À l'intérieur se trouvent un jeune conducteur et son passager. Lorsque les fonctionnaires contrôlent le véhicule, un gyrophare, visible sur le toit, attirent immédiatement leur attention.
Invité à décliner son identité, le conducteur affirme d'un ton assuré qu'il est fonctionnaire de police affecté à l'Inspection générale de la police nationale (IGPN) à Paris, la « police des polices ». Incapable de produire une carte professionnelle ou de donner son matricule, il finit par se contredire, ce qui amène les agents à diligenter des vérifications plus poussées dans leurs fichiers.
Les recherches administratives révèlent que la voiture n'est pas assurée et qu'elle est immatriculée au nom d'un garage dont l'existence n'est pas confirmée, ce qui renforce les soupçons de recel ou d'escroquerie. Le passager, lui, est défavorablement connu des services de police pour détention et usage de stupéfiants, un élément de plus qui alerte les enquêteurs sur la nature du duo.
Une fouille du véhicule est alors menée en présence du conducteur et permet de découvrir un important lot de matériels : couteau pliant, bâton télescopique, menottes, manteau et brassard marqués « Police », gilet pare-balles, gyrophare, témoin de chambre vide et plusieurs écussons de la police nationale. L'ensemble de ces équipements, facilement accessibles depuis le siège conducteur, laisse penser que le jeune homme se préparait à se faire passer pour un vrai policier lors de contrôles ou d'interventions fictives.

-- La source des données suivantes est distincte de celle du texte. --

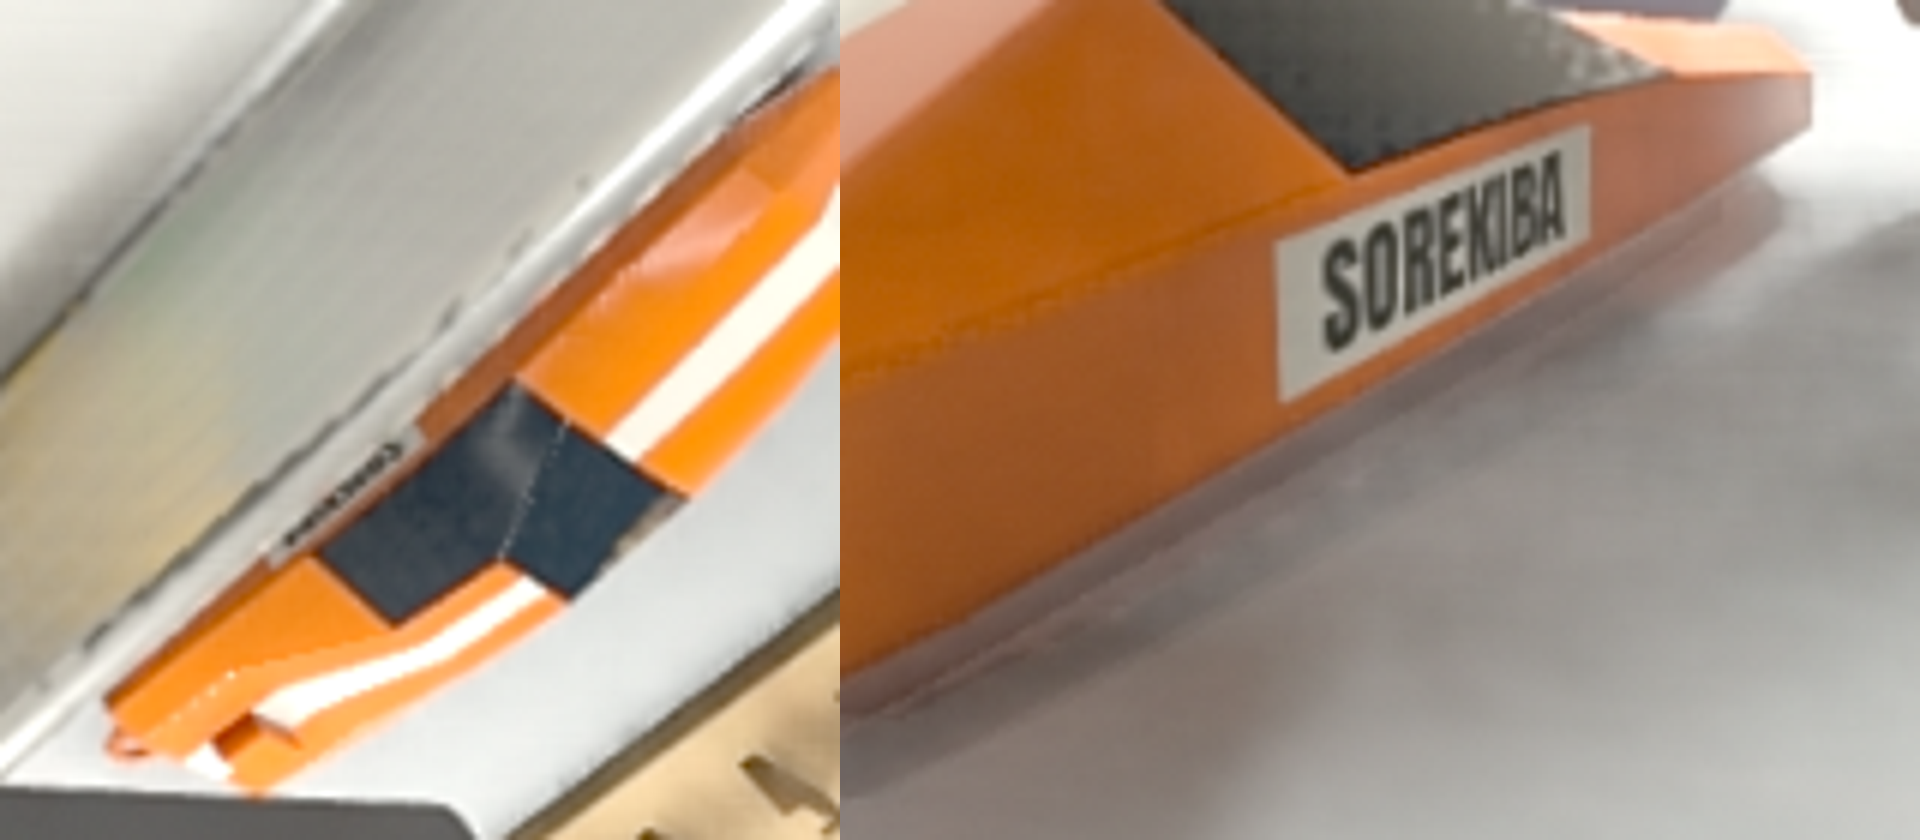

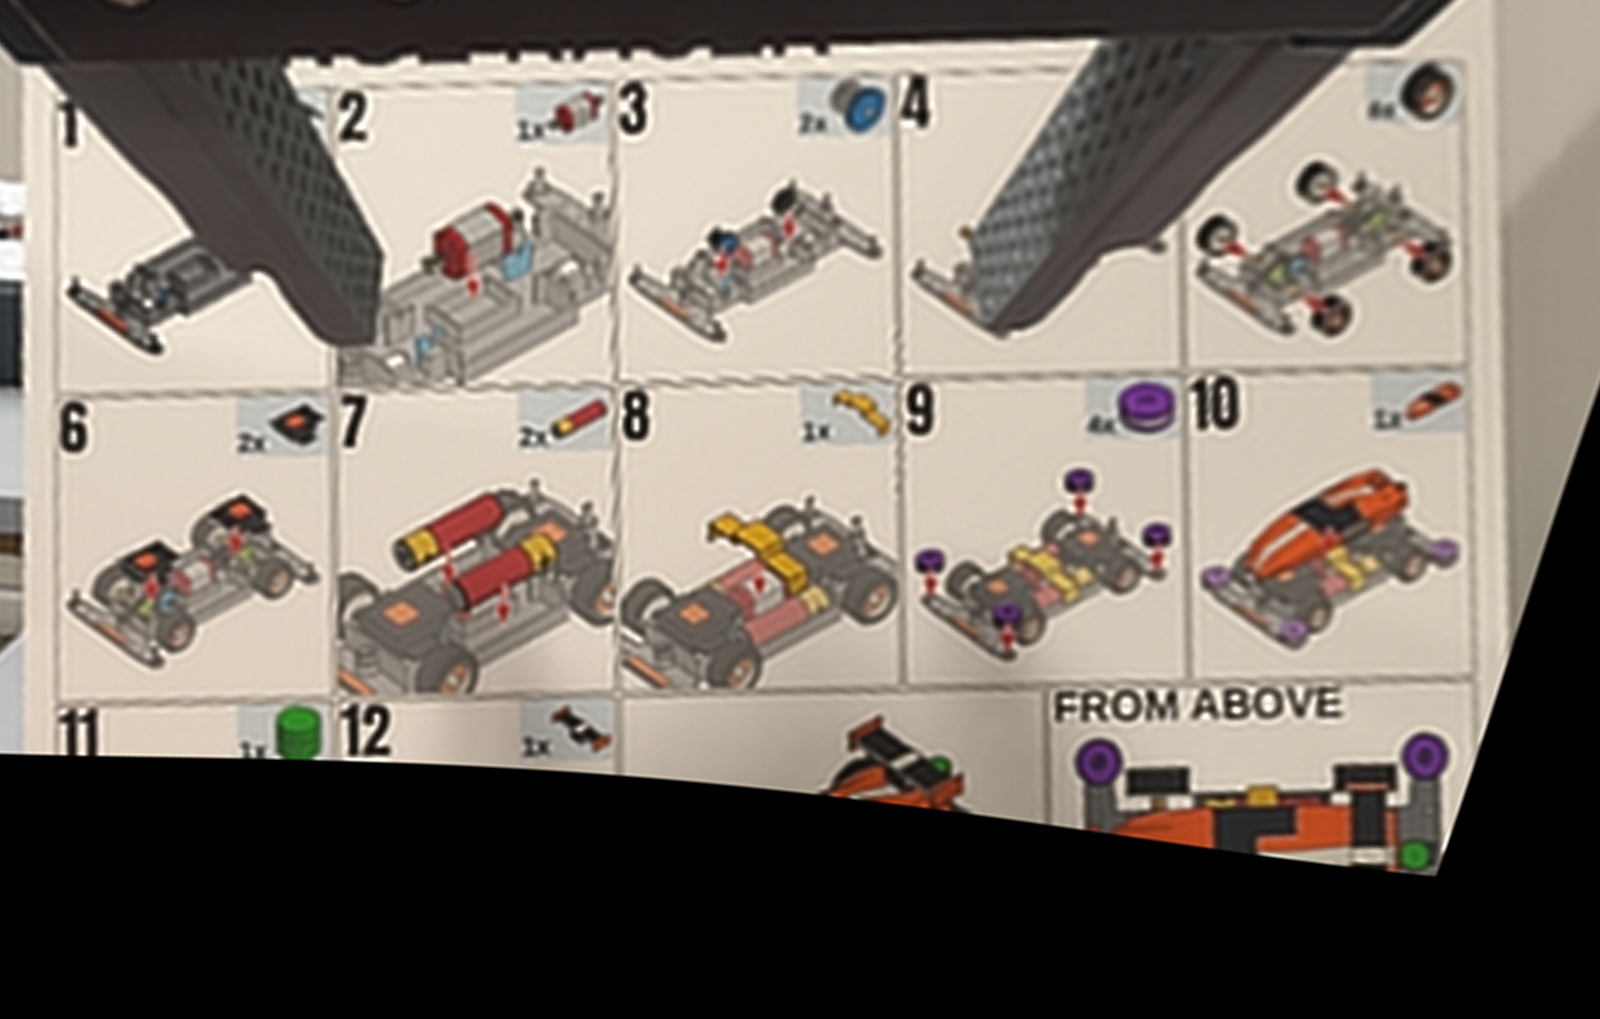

Les vérifications d'identité révèlent finalement que le conducteur est un élève policier adjoint, âgé de 20 ans et originaire d'Argenteuil, inscrit à l'École nationale de police de Rouen-Oissel, en Seine-Maritime. Cet établissement, qui forme notamment des policiers adjoints et des élèves gardiens de la paix, accueille chaque année plusieurs centaines de recrues issues de toute la France.
Ce statut rend l'affaire particulièrement sensée : en formation pour intégrer la police, le jeune homme connaît les règles déontologiques et les risques encourus en usurpant la qualité de fonctionnaire de police ou en utilisant du matériel professionnel en dehors du cadre autorisé. Les enquêtes détermineront comment il s'est procuré ces effets et s'il a pu, avant son interpellation, se livrer à de faux contrôles routiers ou à d'autres agissements illégaux.
Le jeune conducteur a été placé en garde à vue au commissariat de Sartrouville pour port d'arme, recel d'escroquerie et défaut d'assurance, des infractions pénales passibles de peines de prison et d'interdictions professionnelles. Les enquêteurs procèdent à une série d'auditions et d'analyses techniques afin d'identifier d'éventuelles victimes, de retracer l'origine du véhicule et de vérifier si des signalements de faux policiers correspondant à son profil.
Son passager, pour l'heure, a été laissé libre, mais il pourrait être de nouveau entendu si des éléments le mettent en cause dans un éventuel projet de vol, de cambriolage ou d'extorsion commis sous couvert d'une fausse qualité policière. Le parquet des Yvelines doit décider dans les prochaines heures d'une éventuelle comparaison immédiate, d'une ouverture d'information judiciaire ou d'un simple rappel à la loi, en tenant compte du statut d'élève policier du mis en cause.